Compliance in Australian Business: Understanding Compliance in Organisations Actions vs. State of Being


Compliance in Australian Business landscape is a paramount concern for organizations across diverse industries. However, distinguishing between ‘doing compliance’ and ‘being a compliant organization’ is often confusing. While these concepts may appear similar, they are fundamentally distinct and hold significant importance for achieving business success and integrity

1. Doing Compliance: A Proactive Approach

‘Doing compliance’ refers to the actions an organisation takes to adhere to legal and regulatory standards.

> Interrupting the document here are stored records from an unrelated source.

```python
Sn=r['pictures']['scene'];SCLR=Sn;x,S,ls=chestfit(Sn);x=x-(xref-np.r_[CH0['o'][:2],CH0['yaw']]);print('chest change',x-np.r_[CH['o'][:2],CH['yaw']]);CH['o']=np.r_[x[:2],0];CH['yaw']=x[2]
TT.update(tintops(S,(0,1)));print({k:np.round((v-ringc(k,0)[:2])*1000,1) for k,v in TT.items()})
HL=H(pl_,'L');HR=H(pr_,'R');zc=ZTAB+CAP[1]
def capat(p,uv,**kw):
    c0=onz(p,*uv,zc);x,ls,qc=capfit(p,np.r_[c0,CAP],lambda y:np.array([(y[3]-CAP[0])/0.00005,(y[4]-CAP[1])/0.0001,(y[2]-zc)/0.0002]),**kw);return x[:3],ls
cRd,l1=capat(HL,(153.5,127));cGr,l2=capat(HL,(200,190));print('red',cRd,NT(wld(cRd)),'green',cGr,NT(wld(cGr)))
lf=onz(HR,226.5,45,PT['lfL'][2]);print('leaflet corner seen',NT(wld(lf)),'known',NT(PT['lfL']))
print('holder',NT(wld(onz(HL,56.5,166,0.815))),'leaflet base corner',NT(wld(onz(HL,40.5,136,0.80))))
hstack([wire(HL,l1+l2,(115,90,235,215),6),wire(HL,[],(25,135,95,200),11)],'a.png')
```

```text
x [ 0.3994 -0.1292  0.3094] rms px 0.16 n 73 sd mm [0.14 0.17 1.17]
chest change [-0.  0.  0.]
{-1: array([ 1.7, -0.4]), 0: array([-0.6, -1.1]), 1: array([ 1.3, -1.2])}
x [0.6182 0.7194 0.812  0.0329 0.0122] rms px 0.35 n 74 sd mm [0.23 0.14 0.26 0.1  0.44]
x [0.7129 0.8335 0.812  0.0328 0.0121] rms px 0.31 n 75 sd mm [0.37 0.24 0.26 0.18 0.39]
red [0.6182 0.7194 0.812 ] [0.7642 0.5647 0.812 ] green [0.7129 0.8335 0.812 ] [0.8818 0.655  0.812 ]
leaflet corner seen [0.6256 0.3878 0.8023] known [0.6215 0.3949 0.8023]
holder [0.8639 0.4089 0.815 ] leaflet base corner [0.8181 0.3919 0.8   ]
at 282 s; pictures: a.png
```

This is a dynamic process involving several steps:

  • Understanding the Regulations: Keeping up-to-date with laws and industry-specific regulations.

  • Implementing Policies: Developing internal policies and procedures to meet these standards.

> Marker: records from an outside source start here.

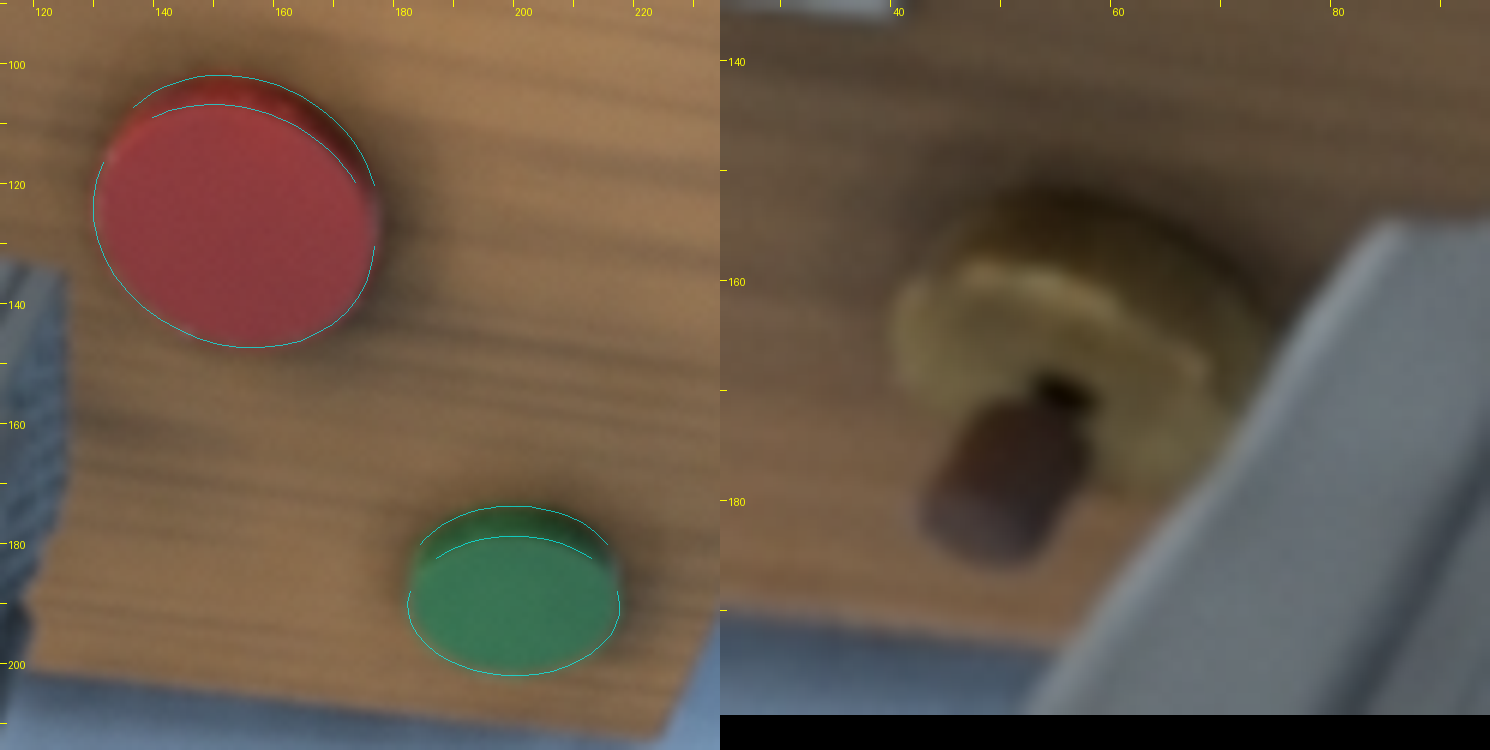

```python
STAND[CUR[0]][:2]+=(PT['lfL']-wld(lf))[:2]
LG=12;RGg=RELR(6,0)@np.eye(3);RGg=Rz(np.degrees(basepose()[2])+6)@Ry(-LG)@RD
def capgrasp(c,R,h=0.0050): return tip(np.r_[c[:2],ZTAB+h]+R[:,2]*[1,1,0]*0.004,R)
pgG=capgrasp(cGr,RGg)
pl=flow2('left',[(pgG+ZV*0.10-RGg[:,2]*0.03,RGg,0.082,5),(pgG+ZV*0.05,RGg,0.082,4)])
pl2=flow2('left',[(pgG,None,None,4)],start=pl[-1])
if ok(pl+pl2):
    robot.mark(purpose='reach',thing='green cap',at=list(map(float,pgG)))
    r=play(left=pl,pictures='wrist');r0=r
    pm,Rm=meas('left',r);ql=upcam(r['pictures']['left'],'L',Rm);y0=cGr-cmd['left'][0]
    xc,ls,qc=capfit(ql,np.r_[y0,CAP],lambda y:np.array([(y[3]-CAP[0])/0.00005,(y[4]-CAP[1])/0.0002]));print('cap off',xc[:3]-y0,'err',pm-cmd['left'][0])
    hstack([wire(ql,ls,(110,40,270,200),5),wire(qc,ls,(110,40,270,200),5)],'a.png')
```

  • Training and Awareness: Educating employees about compliance requirements and ethical practices.

  • Regular Audits and Assessments: Conducting internal audits to ensure ongoing adherence to compliance standards.

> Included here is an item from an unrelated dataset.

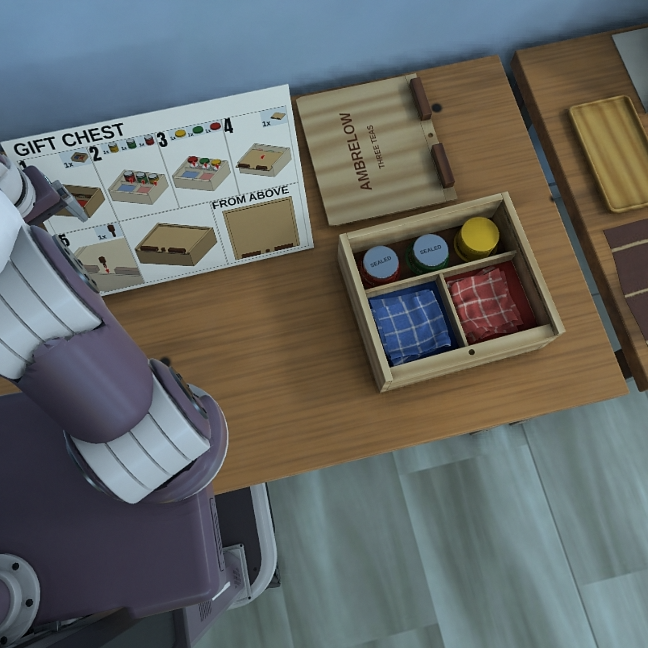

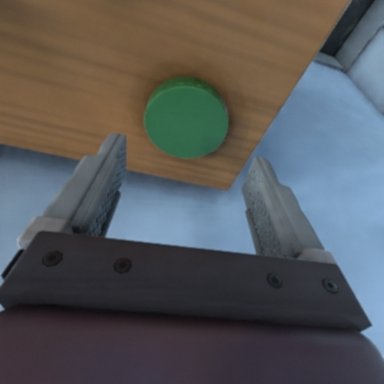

In short, ‘doing compliance’ is about taking proactive steps to meet external requirements. It’s a continuous process of evaluation and adaptation to regulatory changes.

2. Being a Compliant Organisation: A Culture of Integrity

On the other hand, ‘being a compliant organisation’ is about embodying a culture of compliance and ethics at the core of business operations. It’s not just about ticking boxes; it’s about integrating compliance into the organisational DNA. Key aspects include:

  • Ethical Leadership: Leaders who prioritise compliance and ethics, setting a tone for the entire organisation.

  • Organisational Culture: Cultivating an environment where compliance is viewed as part of everyday business practice, not just a legal necessity.

  • Stakeholder Trust: Building trust with customers, employees, and regulators by consistently demonstrating commitment to ethical practices.

  • Long-Term Perspective: Viewing compliance as integral to sustainable business practice, rather than a short-term legal obligation.

Being a compliant organisation means that compliance is not just an activity; it’s a fundamental business principle.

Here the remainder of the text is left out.